Il récuse avoir tenu des propos racistes

La victime, interrogée à la barre, récuse toute offense envers son camarade.

"Une telle attitude est impossible de ma part, car je suis moi-même étranger… Toutefois, je suis le plus ancien dans la boîte, et on me demande souvent des comptes, des résultats. Or cet ouvrier est toujours en retard…"

"Vous avez tendance à vous prendre pour un petit chef"

Le président, révulsé par la brutalité de la scène, souligne à l'adresse de la victime: "Vos patrons ont averti les policiers que vous aviez souvent tendance à vous prendre pour un petit chef…"

Le plaignant reste sans réactions. Puis ajoute: "Dans l'entreprise, il y a cinq employés de couleur et moi, je le répète, je suis étranger.

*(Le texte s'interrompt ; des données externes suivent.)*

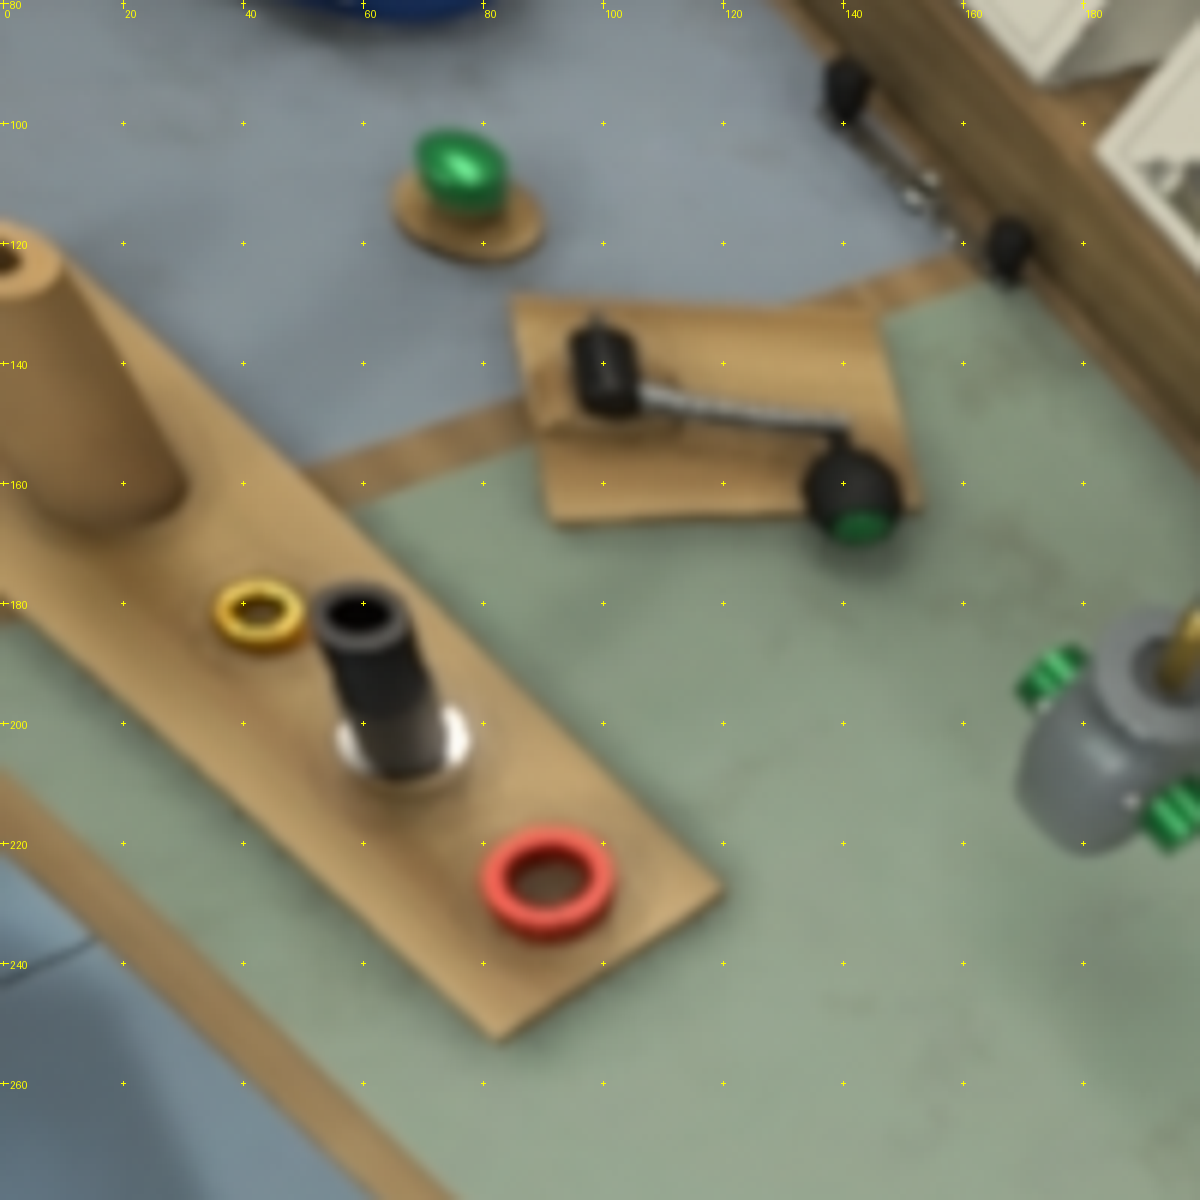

Cependant, l'altercation peut être la conséquence d'une période difficile vécue par cette personne à la suite de problèmes de famille…"

Délit d'imprudence ou non, le procureur général Jacques Dorémieux tempérera l'infraction dans ses réquisitions.

"Le prévenu était le seul à vouloir travailler avec la victime"

"Le prévenu était un des seuls à vouloir travailler avec la victime à l'attitude un peu cassante."

Après avoir rappelé que l'employeur a conservé toute sa confiance dans l'agresseur, le magistrat a estimé "qu'il y a peut-être eu provocation. Vous devrez la prendre en compte dans votre décision car elle peut expliquer le geste brutal. Pour ma part, je serai indulgent avec une peine de huit jours avec sursis."

Le tribunal, par défaut, réduira la sanction à 600 € d'amende.